Et puis, plus précisément, l'auteur place au cœur de son intrigue le bâtiment d'une colonie de vacances où la jeunesse aisée venue de loin passe ses mois d'été. Des villageois y travaillent. Et abusent parfois: on se permet, hein, après tout ils viennent d'ailleurs, même si c'est des richoux. Surtout si les abuseurs sont les fils de notables locaux, qu'on protège. Sauf que parfois, il y a des témoins. Alors forcément, ça se sait, parce que le mal, sans qu'on sache trop comment, transpire. Cela, avec les conséquences que cela implique: morts et suicides, accidents, évitements dus à des liens rompus. On l'a compris: ce secret qui transpire, c'est ce que l'auteur met à nu. Et ça a son odeur.
Tout cela, le romancier le distille lentement, dans un roman qui, s'il est court, s'avère travaillé et prend tout le temps nécessaire pour raconter les choses tout en allant à l'essentiel: pour le dire en un mot, "Après la colonie" est un livre dense. Résultat: théâtre de drames forts, la colonie qui figure dans le titre du livre apparaît encore longtemps après comme un lieu maudit, qui fait peur aux personnes simplement parce qu'ils y ont aperçu une lumière inexpliquée.

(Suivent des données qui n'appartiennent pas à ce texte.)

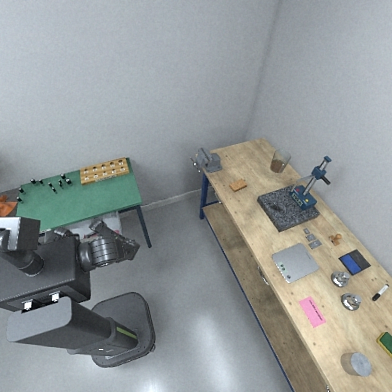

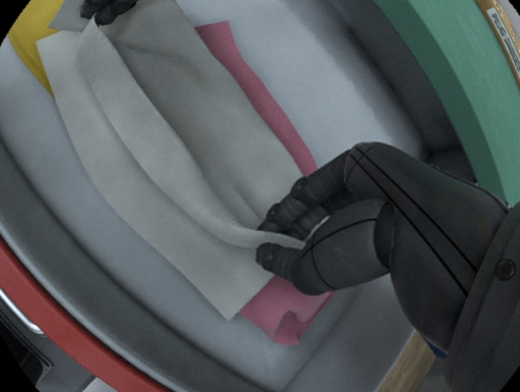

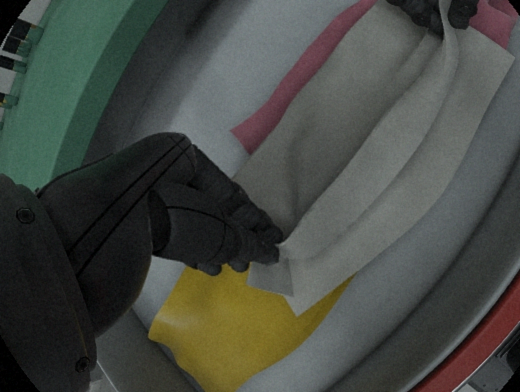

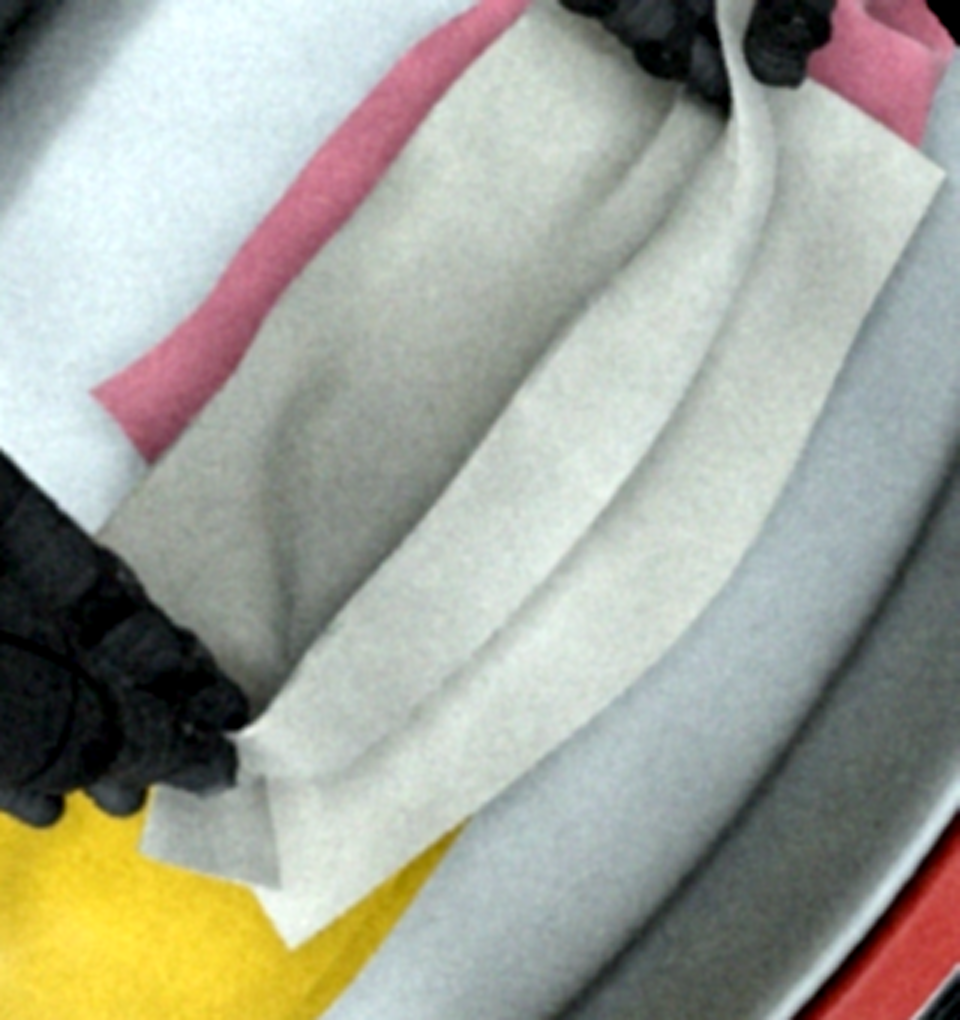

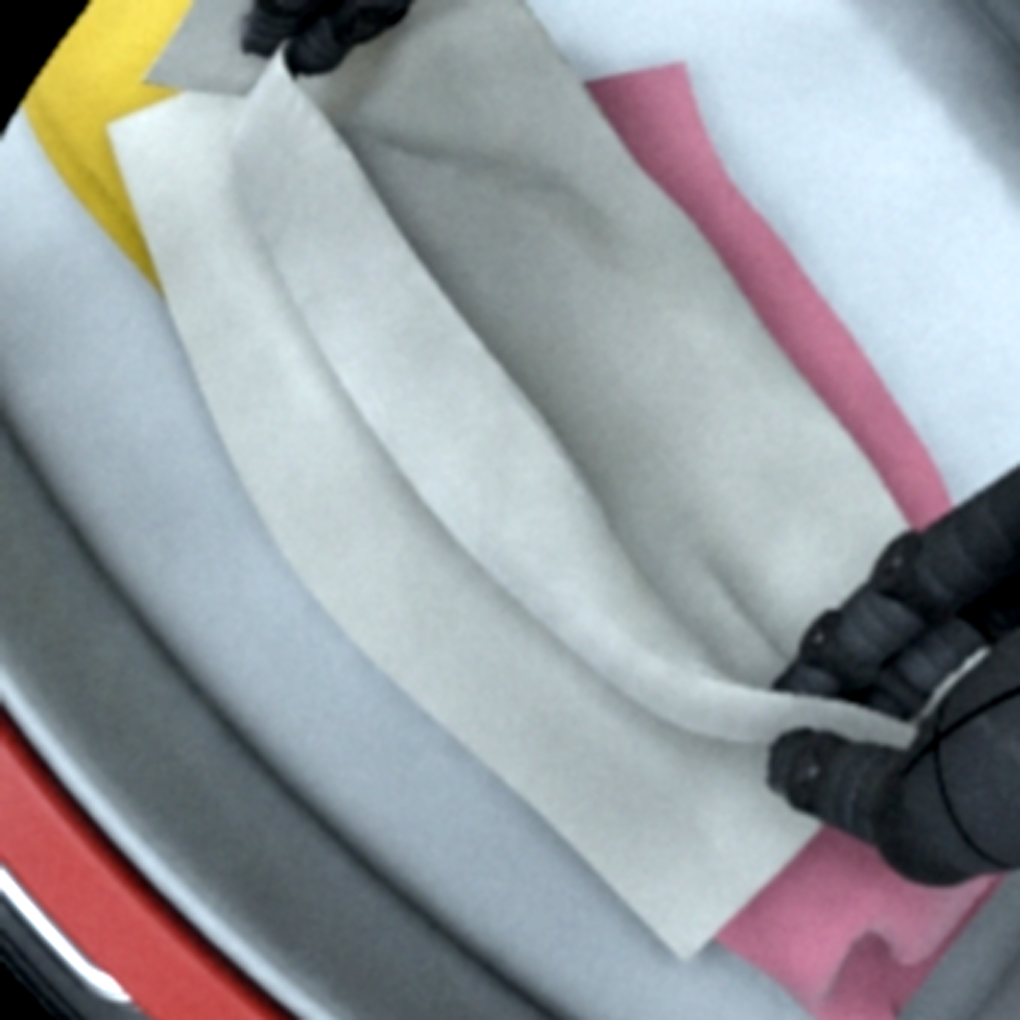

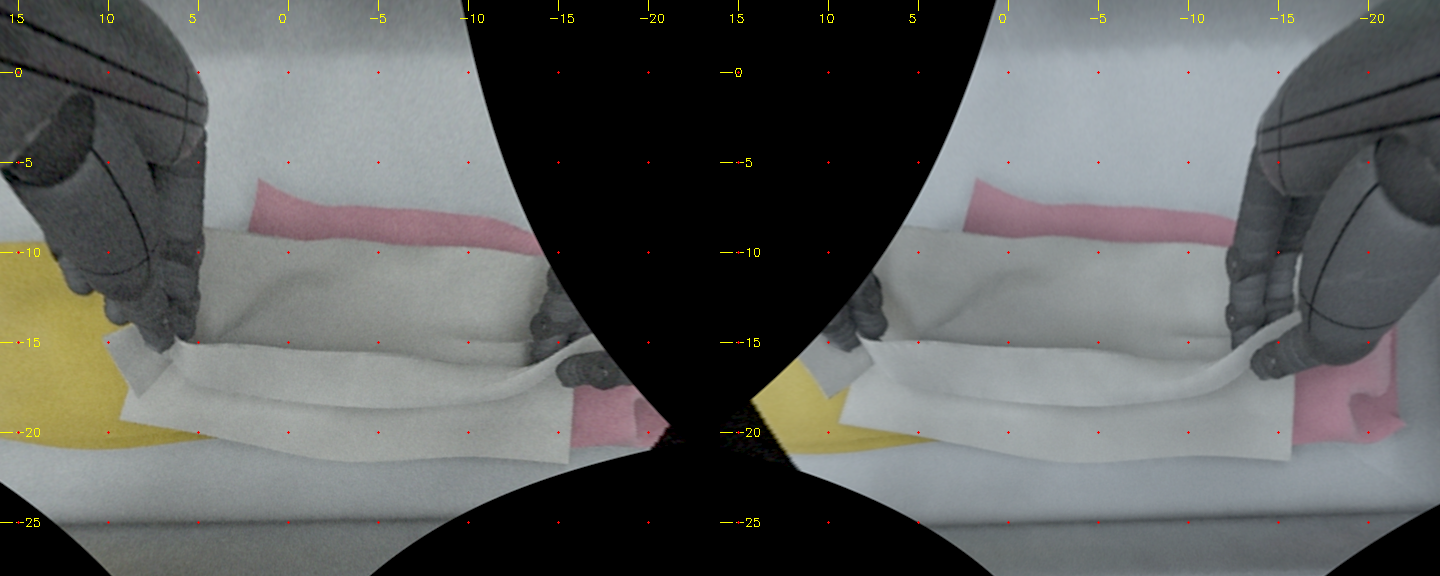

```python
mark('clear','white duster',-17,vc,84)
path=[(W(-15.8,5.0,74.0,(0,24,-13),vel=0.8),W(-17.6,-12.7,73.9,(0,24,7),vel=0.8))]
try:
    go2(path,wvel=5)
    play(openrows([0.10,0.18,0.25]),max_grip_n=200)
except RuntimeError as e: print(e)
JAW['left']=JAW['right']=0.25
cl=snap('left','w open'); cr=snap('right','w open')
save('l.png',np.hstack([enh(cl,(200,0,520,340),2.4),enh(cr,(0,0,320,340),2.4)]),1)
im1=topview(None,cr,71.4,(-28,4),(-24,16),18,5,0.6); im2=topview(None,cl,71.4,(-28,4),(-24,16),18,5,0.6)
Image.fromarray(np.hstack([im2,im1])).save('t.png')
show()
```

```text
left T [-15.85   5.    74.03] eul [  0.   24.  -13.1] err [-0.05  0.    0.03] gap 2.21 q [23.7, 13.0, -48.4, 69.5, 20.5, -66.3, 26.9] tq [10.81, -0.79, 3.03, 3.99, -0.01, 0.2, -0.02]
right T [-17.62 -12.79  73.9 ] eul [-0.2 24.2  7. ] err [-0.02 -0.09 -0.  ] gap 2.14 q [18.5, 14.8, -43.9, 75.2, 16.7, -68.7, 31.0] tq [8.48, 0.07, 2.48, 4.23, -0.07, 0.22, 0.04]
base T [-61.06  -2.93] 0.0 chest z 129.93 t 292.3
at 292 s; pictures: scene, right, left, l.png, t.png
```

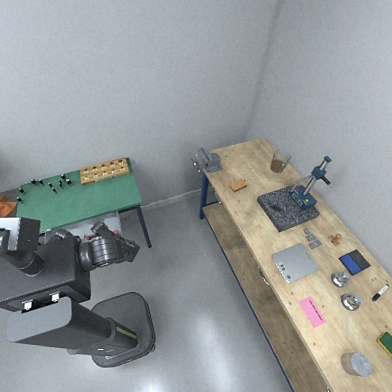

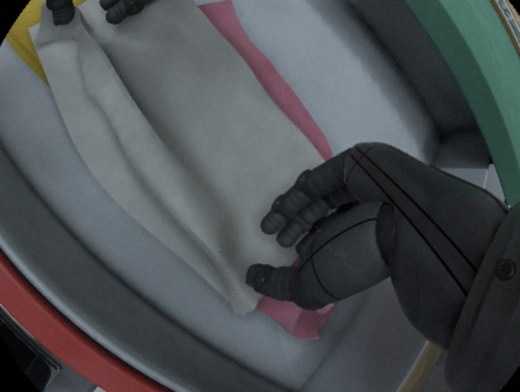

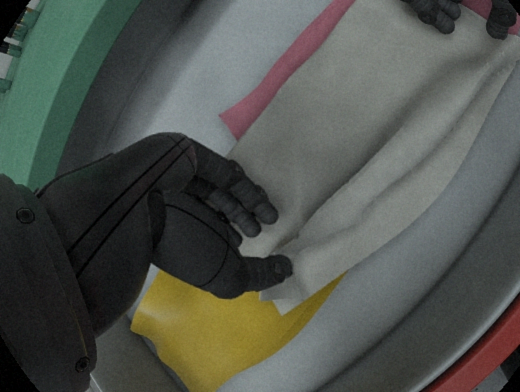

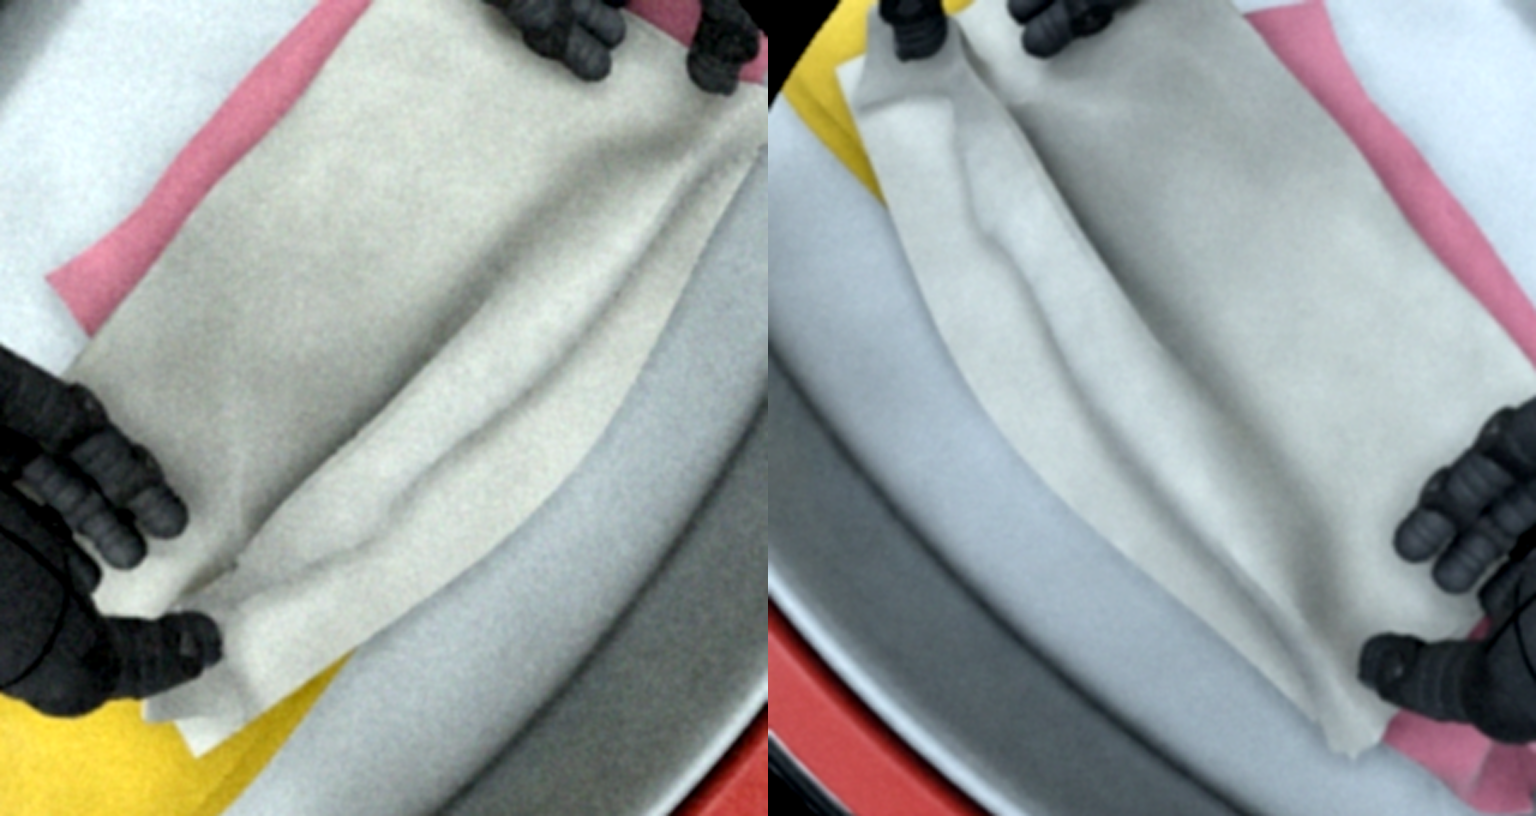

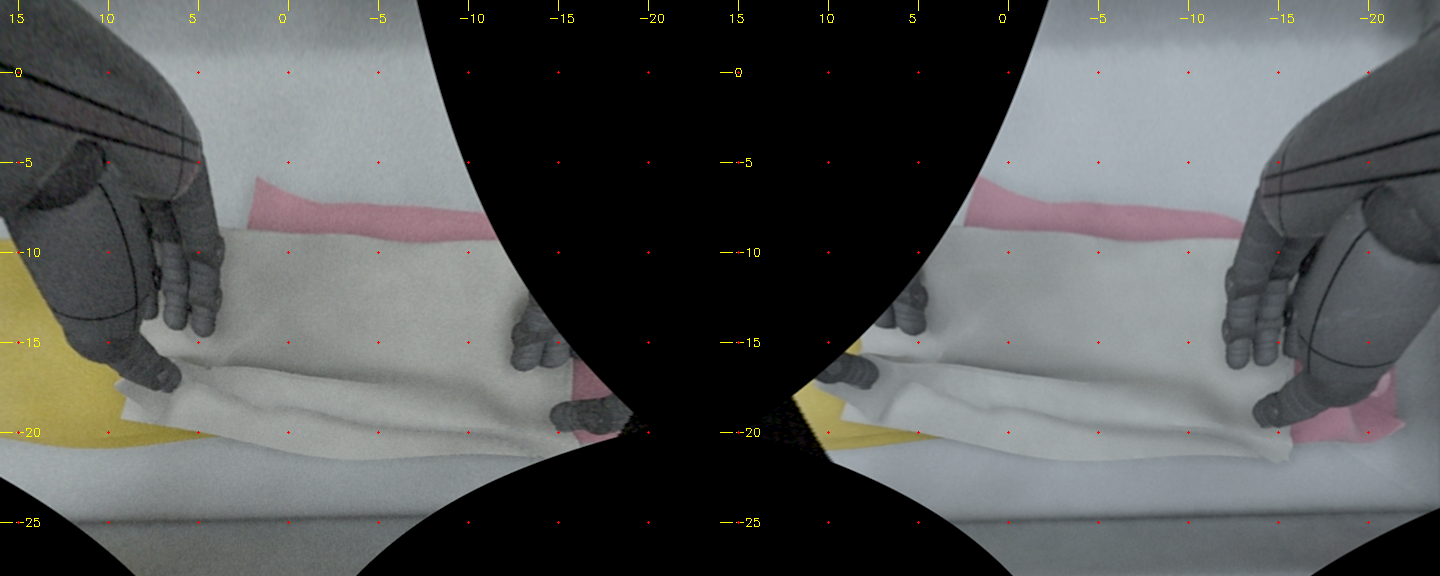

L'auteur dessine aussi une mentalité villageoise particulière, fermée. Ce que l'on se permet de façon brutale et vicieuse avec les jeunes de la colonie, on se l'autorise aussi, de façon plus feutrée, avec les plus grands. Après tout, les horsains ne sont pas d'ici et ne le seront jamais, malgré tout effort d'intégration. Un seul exemple, ce personnage qu'on surnomme très vite "L'Allemand", dont l'auteur dessine en une constante lancinante son caractère d'éternel étranger. Le surnom de "L'Allemand" est du reste un préjugé à lui seul: en fait, le bonhomme est autrichien. Et pour s'intégrer, il épouse celle dont personne ne veut.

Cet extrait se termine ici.